Охранник поднял руки: мол, ничего не знаю.

– Да ладно вам, – сказал Андреас. – Думаете, после сегодняшнего все вернется к старому?

Охранник повторил тот же самый жест.

Вернувшись во двор, куда, точно паломники, втекали все новые и новые горожане, Андреас обдумал происходящее. Чтобы умиротворить толпу, кто-то принял решение пустить ее в главное административное здание, откуда, видимо, заранее вынесли все компрометирующее. Вся акция была символической, ритуальной, возможно, даже предусмотренной неким сценарием. На территории имелось еще как минимум с десяток зданий, но в них никто и не пытался проникнуть.

– Архив! – крикнул он. – Давайте найдем архив!

Несколько голов к нему повернулось, но все неуклонно двигались вперед, сосредоточенные на символическом вхождении в святая святых.
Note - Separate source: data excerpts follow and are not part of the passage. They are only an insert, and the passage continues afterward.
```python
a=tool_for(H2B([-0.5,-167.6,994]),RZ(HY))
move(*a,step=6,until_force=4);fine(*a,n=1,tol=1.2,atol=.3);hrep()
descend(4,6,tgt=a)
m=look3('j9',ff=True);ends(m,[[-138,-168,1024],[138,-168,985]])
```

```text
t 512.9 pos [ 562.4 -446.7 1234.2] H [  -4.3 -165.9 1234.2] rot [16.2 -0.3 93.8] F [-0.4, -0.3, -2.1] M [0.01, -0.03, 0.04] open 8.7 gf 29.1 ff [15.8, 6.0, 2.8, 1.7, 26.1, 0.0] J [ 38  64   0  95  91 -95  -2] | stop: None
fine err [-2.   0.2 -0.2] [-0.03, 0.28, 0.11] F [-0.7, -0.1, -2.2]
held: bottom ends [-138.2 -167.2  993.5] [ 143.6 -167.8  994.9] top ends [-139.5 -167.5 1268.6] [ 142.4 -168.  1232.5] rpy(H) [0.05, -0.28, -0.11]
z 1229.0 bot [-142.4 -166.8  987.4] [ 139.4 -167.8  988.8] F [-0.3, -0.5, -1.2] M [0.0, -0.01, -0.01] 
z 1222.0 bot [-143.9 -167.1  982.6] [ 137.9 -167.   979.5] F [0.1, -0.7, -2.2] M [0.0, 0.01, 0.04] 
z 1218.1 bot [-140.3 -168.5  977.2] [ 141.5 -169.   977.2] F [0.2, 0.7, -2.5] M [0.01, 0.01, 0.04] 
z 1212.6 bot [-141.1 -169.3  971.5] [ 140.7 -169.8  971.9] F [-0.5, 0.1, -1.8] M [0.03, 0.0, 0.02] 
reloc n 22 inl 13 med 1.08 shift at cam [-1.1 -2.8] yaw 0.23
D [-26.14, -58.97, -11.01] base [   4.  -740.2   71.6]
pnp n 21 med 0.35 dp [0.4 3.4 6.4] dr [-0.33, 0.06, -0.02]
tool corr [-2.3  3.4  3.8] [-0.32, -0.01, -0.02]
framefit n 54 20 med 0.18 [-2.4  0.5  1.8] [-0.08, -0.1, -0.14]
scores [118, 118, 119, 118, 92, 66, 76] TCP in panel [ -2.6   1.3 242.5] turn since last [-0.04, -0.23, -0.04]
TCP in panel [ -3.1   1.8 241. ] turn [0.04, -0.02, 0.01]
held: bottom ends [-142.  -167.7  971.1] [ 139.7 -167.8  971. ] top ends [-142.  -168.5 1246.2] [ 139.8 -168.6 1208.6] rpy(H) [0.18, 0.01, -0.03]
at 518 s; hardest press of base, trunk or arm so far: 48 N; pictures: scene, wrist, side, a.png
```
Под вспышками фотоаппаратов и светом из камер вылетали из разбитых окон бумаги. Дойдя до ограды на южном краю территории, Андреас присмотрелся к самому большому и темному из прочих зданий. Но даже если удастся организовать поход на архив, шансы найти в нем свое собственное дело близки к нулю. Оно где-то там хранится, но прорыв во двор нисколько ему не помог. Он лишь ослабил его друга – Штази.
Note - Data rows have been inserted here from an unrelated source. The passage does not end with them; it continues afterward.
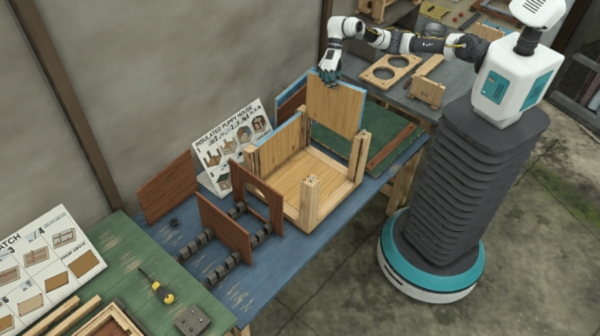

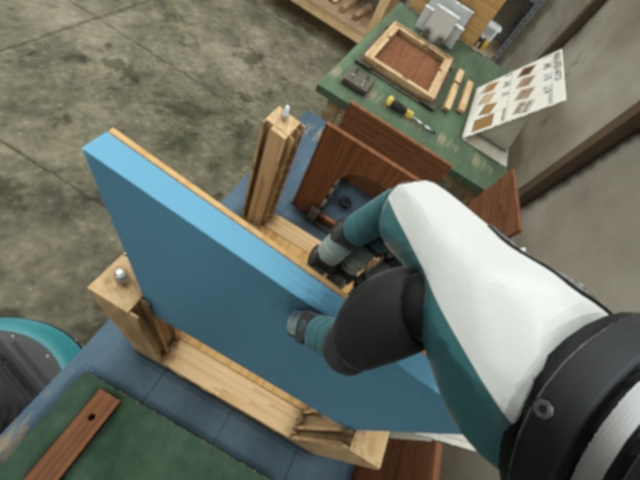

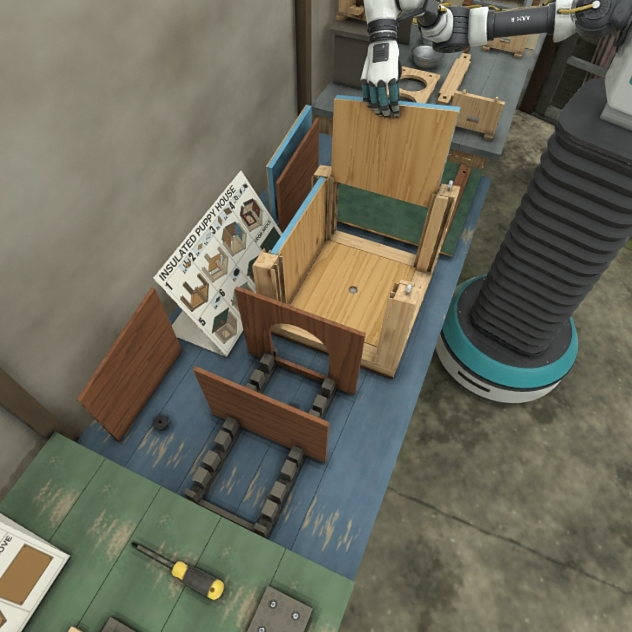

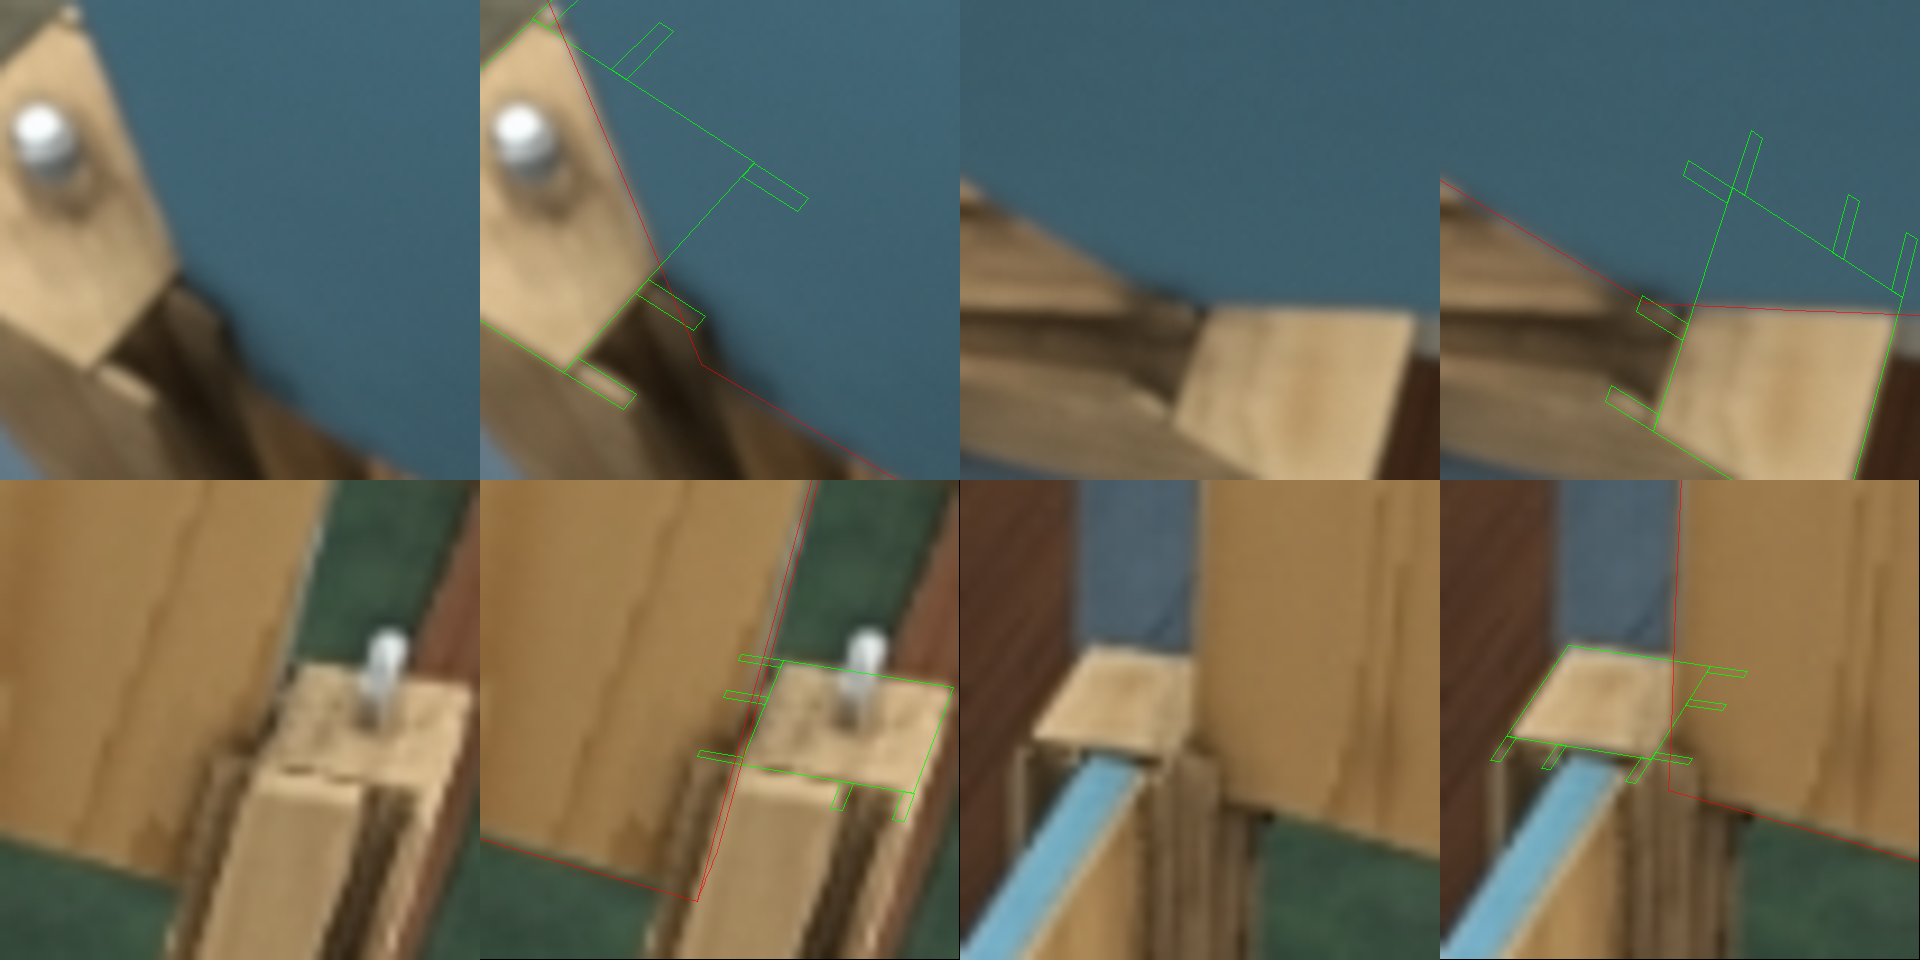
Через двадцать минут он уже нажимал кнопку звонка в вестибюле родительского дома. Голос, затрещавший в домофоне, был отцовский.
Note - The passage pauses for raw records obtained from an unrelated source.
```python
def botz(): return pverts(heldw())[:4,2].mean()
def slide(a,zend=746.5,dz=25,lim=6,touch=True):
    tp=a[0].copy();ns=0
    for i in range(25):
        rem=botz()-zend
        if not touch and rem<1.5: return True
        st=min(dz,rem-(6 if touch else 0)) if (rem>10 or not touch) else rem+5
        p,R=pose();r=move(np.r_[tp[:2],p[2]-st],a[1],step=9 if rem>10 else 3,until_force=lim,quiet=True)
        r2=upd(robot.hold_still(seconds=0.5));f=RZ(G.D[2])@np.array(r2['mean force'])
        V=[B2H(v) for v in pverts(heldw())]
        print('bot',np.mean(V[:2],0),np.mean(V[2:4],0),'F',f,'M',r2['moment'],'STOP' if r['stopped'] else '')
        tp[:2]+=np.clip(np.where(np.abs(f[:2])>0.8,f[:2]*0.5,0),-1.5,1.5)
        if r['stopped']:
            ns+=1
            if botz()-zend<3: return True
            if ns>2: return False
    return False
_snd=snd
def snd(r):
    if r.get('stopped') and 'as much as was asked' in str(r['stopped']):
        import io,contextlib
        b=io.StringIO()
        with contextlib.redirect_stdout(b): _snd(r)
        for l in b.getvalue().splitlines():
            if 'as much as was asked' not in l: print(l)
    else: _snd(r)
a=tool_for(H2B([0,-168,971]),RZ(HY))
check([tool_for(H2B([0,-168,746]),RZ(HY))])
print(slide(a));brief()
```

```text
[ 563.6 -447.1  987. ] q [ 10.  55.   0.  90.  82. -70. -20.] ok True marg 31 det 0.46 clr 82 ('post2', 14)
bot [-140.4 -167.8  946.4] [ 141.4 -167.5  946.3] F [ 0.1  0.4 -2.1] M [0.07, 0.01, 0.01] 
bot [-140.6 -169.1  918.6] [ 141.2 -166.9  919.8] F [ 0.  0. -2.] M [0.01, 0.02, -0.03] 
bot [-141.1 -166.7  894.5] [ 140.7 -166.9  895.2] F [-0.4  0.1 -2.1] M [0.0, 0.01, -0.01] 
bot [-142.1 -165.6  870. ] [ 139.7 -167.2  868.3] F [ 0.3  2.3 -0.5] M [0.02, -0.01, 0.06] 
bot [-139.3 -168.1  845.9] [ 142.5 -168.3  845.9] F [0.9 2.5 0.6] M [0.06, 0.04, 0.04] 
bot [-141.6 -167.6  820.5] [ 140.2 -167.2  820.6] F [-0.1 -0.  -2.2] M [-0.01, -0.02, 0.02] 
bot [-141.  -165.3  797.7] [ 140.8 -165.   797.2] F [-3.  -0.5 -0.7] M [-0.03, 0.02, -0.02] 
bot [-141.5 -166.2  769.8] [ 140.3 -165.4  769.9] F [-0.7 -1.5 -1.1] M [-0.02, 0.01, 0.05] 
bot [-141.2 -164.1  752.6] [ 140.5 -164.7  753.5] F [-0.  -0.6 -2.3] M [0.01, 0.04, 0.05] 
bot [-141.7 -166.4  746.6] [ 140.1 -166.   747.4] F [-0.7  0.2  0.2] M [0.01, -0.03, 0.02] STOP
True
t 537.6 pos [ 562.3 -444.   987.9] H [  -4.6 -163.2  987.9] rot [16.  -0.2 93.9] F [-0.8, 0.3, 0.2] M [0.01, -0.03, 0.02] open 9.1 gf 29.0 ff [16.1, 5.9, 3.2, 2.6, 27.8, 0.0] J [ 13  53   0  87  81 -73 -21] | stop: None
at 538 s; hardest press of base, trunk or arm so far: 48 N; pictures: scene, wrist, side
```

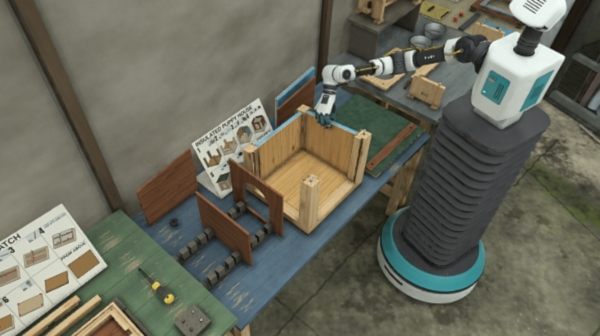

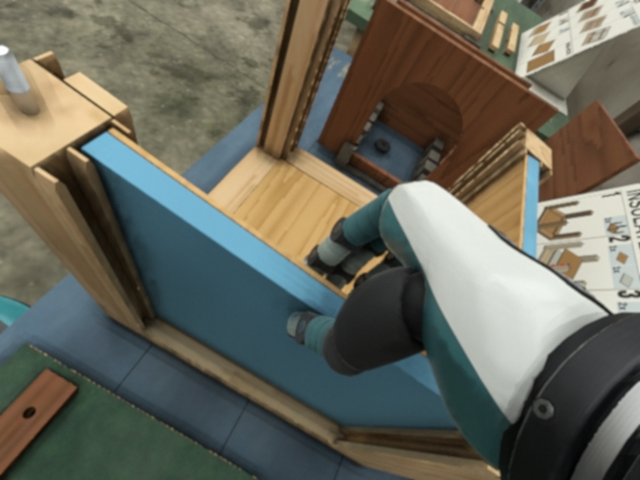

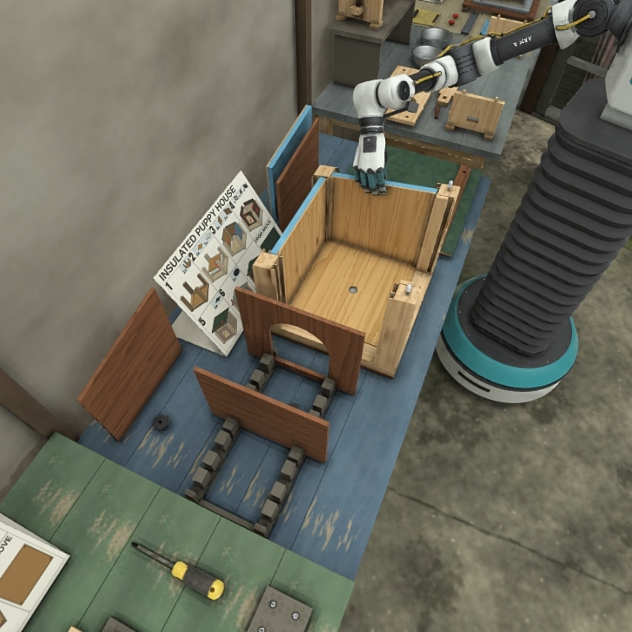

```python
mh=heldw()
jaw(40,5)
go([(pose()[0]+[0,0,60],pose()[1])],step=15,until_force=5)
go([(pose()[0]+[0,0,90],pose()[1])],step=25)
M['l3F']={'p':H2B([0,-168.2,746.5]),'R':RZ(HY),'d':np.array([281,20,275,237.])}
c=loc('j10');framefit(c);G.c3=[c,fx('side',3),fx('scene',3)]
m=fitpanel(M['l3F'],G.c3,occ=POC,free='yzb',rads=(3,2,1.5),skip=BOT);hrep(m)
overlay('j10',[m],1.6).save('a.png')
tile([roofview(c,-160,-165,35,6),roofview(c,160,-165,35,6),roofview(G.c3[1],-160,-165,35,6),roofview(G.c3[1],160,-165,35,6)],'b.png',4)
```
– Это я, – сказал Андреас. – Твой сын.

Когда он поднялся на верхний этаж, в дверях квартиры стоял старик в шерстяной кофте на пуговицах. Перемена в отце была разительна. Он уменьшился в росте, стал более хрупким, сутулым, под скулами и на шее – впадины. Он протянул руку для пожатия, но Андреас обнял его. Секунду спустя почувствовал ответное объятие.

– У мамы сегодня лекция, – сказал отец, вводя Андреаса в квартиру. – Я тут ем кровяную колбасу. Могу и тебе сварить, если хочешь.

– Нет, я не голодный. Только стакан воды, если можно.

В интерьере квартиры преобладали теперь кожа и хром, освещение, как водится у пожилых людей, слишком яркое. В одинокой тарелке расплылось и стыло багровое месиво. Дрожащей рукой отец налил в стакан минеральной воды, подал ему.

– Ешь свою колбасу, пока теплая, – посоветовал Андреас, садясь за стол. Но отец отодвинул тарелку.

– Потом еще себе сварю, если проголодаюсь.

– Как живешь?

– Физически неплохо. Постарел, как видишь.

– Выглядишь отлично.

Отец сидел за столом и молчал. В глаза смотреть он никогда не любил.

– Я так понимаю, новости ты не включаешь, – сказал Андреас.

– Я потерял к ним интерес несколько месяцев назад.

– Штурмуют здания Штази. Прямо сейчас, в эти минуты. Тысячи людей. Они уже в главном корпусе.

Отец всего-навсего кивнул, словно соглашаясь.

– Ты хороший человек, – сказал Андреас. – Прости, что осложнил тебе жизнь. Моя проблема всегда была не в тебе.

– В каждом обществе свои правила, – проговорил отец. – Человек либо соблюдает их, либо нет.

– Я уважаю твое решение соблюдать правила. Я не для того пришел, чтобы тебя обвинять. Я пришел попросить о помощи.

Отец снова кивнул. Снизу, с Карл-Маркс-аллее, доносились торжествующие автомобильные гудки.

– Мама говорила тебе, что я нуждаюсь в помощи?

Лицо отца омрачилось.

– На твою мать тоже есть дело, и довольно пухлое, – сказал он.

Андреас был до того изумлен этим неожиданным замечанием, что не нашелся с ответом.

– Время от времени, – продолжил отец, – у нее случались эпизоды безответственного поведения. Она предана делу социализма, она достойный член общества, но эти эпизоды ее компрометировали. Их было не так мало. Полагаю, тебе это известно.

– Мне важно именно от тебя это услышать.

Отец слегка, одними пальцами, отмахнулся.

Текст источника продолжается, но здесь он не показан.